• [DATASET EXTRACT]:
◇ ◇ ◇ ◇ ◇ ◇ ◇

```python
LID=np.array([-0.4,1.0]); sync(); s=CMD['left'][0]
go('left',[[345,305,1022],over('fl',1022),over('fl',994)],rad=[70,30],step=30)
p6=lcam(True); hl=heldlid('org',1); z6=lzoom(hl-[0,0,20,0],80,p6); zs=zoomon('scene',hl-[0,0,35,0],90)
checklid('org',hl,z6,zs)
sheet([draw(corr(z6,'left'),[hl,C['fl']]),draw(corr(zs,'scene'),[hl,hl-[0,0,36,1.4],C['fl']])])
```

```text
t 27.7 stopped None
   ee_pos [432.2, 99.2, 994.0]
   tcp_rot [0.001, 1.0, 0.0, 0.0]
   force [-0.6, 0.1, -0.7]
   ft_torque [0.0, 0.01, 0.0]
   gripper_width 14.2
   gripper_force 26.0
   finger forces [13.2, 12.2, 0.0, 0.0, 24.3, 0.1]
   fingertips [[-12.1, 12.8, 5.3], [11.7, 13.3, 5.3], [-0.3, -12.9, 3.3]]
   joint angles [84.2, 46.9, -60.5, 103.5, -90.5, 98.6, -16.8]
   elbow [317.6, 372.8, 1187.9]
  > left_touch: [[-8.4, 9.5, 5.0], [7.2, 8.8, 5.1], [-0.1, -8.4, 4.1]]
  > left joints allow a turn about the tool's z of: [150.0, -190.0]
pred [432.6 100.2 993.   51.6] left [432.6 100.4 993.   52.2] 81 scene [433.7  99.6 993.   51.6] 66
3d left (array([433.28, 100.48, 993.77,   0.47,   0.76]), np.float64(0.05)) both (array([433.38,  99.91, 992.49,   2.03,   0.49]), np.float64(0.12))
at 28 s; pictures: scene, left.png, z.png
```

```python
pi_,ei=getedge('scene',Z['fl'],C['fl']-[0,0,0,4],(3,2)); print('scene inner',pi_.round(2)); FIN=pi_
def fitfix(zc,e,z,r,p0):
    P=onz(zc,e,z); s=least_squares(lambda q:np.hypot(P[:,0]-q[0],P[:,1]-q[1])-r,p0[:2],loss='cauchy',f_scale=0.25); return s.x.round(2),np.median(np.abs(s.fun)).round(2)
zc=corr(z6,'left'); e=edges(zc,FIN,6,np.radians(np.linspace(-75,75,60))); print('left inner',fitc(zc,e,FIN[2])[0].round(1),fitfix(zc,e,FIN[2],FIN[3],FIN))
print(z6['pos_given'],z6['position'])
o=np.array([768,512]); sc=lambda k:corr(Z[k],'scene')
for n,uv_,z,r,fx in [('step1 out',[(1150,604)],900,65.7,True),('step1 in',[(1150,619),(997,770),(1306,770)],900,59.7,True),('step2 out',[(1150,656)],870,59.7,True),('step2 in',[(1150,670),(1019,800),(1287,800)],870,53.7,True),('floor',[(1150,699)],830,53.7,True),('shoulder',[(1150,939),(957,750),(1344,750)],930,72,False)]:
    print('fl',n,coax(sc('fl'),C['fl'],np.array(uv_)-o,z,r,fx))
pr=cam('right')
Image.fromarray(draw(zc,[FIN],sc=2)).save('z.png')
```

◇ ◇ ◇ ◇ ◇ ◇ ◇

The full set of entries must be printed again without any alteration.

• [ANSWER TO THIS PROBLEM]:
```python
LID=np.array([-0.4,1.0]); sync(); s=CMD['left'][0]
go('left',[[345,305,1022],over('fl',1022),over('fl',994)],rad=[70,30],step=30)
p6=lcam(True); hl=heldlid('org',1); z6=lzoom(hl-[0,0,20,0],80,p6); zs=zoomon('scene',hl-[0,0,35,0],90)
checklid('org',hl,z6,zs)
sheet([draw(corr(z6,'left'),[hl,C['fl']]),draw(corr(zs,'scene'),[hl,hl-[0,0,36,1.4],C['fl']])])
```

```text
t 27.7 stopped None
   ee_pos [432.2, 99.2, 994.0]
   tcp_rot [0.001, 1.0, 0.0, 0.0]
   force [-0.6, 0.1, -0.7]
   ft_torque [0.0, 0.01, 0.0]
   gripper_width 14.2
   gripper_force 26.0
   finger forces [13.2, 12.2, 0.0, 0.0, 24.3, 0.1]
   fingertips [[-12.1, 12.8, 5.3], [11.7, 13.3, 5.3], [-0.3, -12.9, 3.3]]
   joint angles [84.2, 46.9, -60.5, 103.5, -90.5, 98.6, -16.8]
   elbow [317.6, 372.8, 1187.9]
  > left_touch: [[-8.4, 9.5, 5.0], [7.2, 8.8, 5.1], [-0.1, -8.4, 4.1]]
  > left joints allow a turn about the tool's z of: [150.0, -190.0]
pred [432.6 100.2 993.   51.6] left [432.6 100.4 993.   52.2] 81 scene [433.7  99.6 993.   51.6] 66
3d left (array([433.28, 100.48, 993.77,   0.47,   0.76]), np.float64(0.05)) both (array([433.38,  99.91, 992.49,   2.03,   0.49]), np.float64(0.12))
at 28 s; pictures: scene, left.png, z.png
```

```python
pi_,ei=getedge('scene',Z['fl'],C['fl']-[0,0,0,4],(3,2)); print('scene inner',pi_.round(2)); FIN=pi_
def fitfix(zc,e,z,r,p0):
    P=onz(zc,e,z); s=least_squares(lambda q:np.hypot(P[:,0]-q[0],P[:,1]-q[1])-r,p0[:2],loss='cauchy',f_scale=0.25); return s.x.round(2),np.median(np.abs(s.fun)).round(2)
zc=corr(z6,'left'); e=edges(zc,FIN,6,np.radians(np.linspace(-75,75,60))); print('left inner',fitc(zc,e,FIN[2])[0].round(1),fitfix(zc,e,FIN[2],FIN[3],FIN))
print(z6['pos_given'],z6['position'])
o=np.array([768,512]); sc=lambda k:corr(Z[k],'scene')
for n,uv_,z,r,fx in [('step1 out',[(1150,604)],900,65.7,True),('step1 in',[(1150,619),(997,770),(1306,770)],900,59.7,True),('step2 out',[(1150,656)],870,59.7,True),('step2 in',[(1150,670),(1019,800),(1287,800)],870,53.7,True),('floor',[(1150,699)],830,53.7,True),('shoulder',[(1150,939),(957,750),(1344,750)],930,72,False)]:
    print('fl',n,coax(sc('fl'),C['fl'],np.array(uv_)-o,z,r,fx))
pr=cam('right')
Image.fromarray(draw(zc,[FIN],sc=2)).save('z.png')
```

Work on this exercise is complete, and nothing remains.